Iztiak, an intern in the Solidarity Center Bangladesh office, interviewed the worker-organizers in Dh
This week we are celebrating Fashion Revolution and the journeys of two women and acknowledge the barriers they have overcome. Nobody tells it better than the weavers themselves – they’re the true beating hearts of The Basket Room and the story behind each woven basket we sell. So we caught up with two members of the Kenyan weaving cooperative we work with: Peninah and Florence. Here’s what these talented craftswomen have to say about being working women in 2017, and the barriers they have overcome through basket weaving and working within a cooperative.
Peninah Munyao was born in 1978. She is married and has three sons aged 16, 11 and 4. As a housewife, she manages the household and also dabbles in farming and of course, basket weaving. Like so many of the weavers we work with, Peninah was taught to weave by her grandmother.
Florence Bernard is treasurer of the weaving cooperative Peninah works for, and was born in 1962. With five children aged between 38 and 23, Florence also runs a greengrocers’ as well as weaving baskets and travelling frequently to Nairobi to sell baskets. Florence has been weaving baskets since 2001 and was taught the craft as a child, by her mother.
What do you feel you have achieved as a working woman?
PENINAH: From basket weaving, I am able to meet the needs of my household: paying school fees, putting food on the table and buying clothes and other essentials, as well as having some money left over to save.
FLORENCE: I have been able to support my greengrocery and basket trading businesses from the money I make from basket weaving. I also use this income to support the needs of my family.
What challenges do you face as a working woman?
PENINAH: Sometimes it is difficult to source enough sisal fibre, since the plant is grown in a different region and it can take a while to arrive at our markets. Since I am also a mother and a housewife, my duties – primarily, taking care of my family – have to take precedence over weaving, which means that sometimes I cannot produce as many woven baskets as I would like to.

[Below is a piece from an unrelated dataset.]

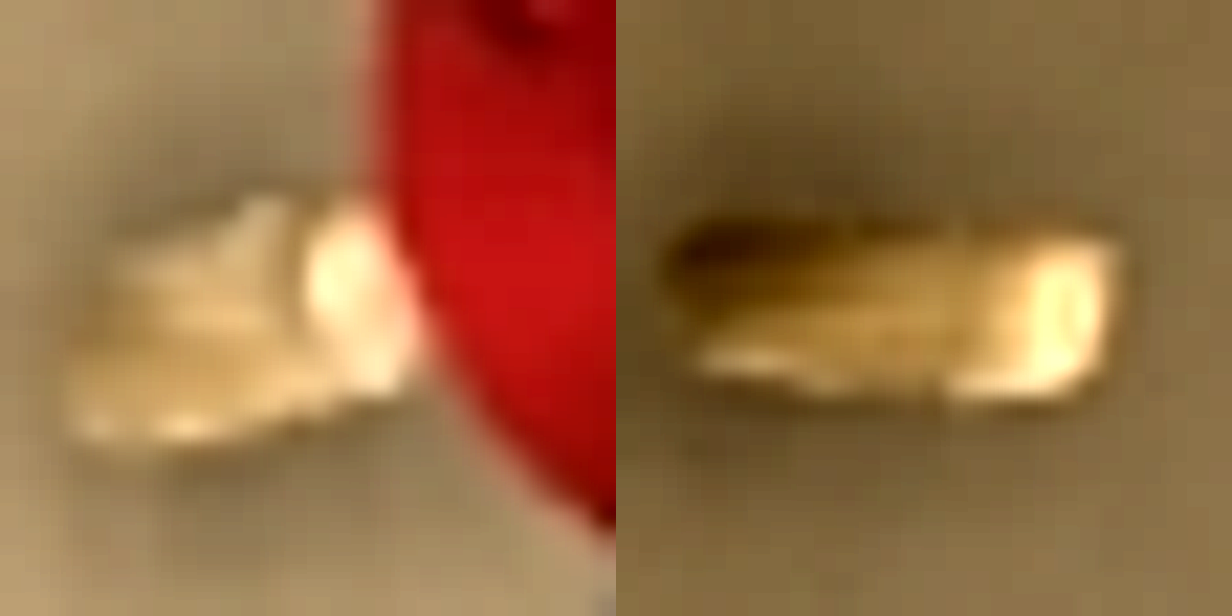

FLORENCE: Rain, although a massive blessing to farmers and food sellers, impedes basket weaving. When it does rain, weaving must stop so that the crops can be tended to. Likewise, drought also hinders basket production because again weaving must stop so that we can travel further afield than normal to find water.
Has work given you more independence?
PENINAH: Yes! Before I joined our weaving cooperative a few years ago, I used to rely on my husband for everything we needed at home. Back then, I felt I couldn’t even ask him for money for a new pair of shoes because there were just too many more important things for the home that we needed first. But when I started weaving with our cooperative, I had the means to not only help support the family, but also to surprise my husband with new things for him, like a new hat or a pair of trousers.
FLORENCE: I never travelled much before, but since we started selling the baskets in Nairobi, I’ve realised how much I enjoy travelling. I am now able to travel all over Kenya with my work, and sometimes I take my family with me. I also don’t have to rely solely on my husband’s income in running my household anymore.
Do you feel successful being part of a growing weaving cooperative?
PENINAH: Yes, I do! Not only because this is the best way to trade with buyers, but also because of the togetherness that comes from doing something you love with friends and people who can relate to and understand what you are going through.
FLORENCE: Yes. We usually contribute part of the sales of our baskets to our cooperative. These contributions have made it possible for us to purchase a piece of land where we intend to construct rental properties or a community centre. Group members can also take out loans from the savings we have.
Thank you to Peninah and Florence for sharing their stories with us. Peninah and Florence belong to the Kenyan weaving cooperatives that produce our popular Linear Fusion range of woven baskets and shoppers.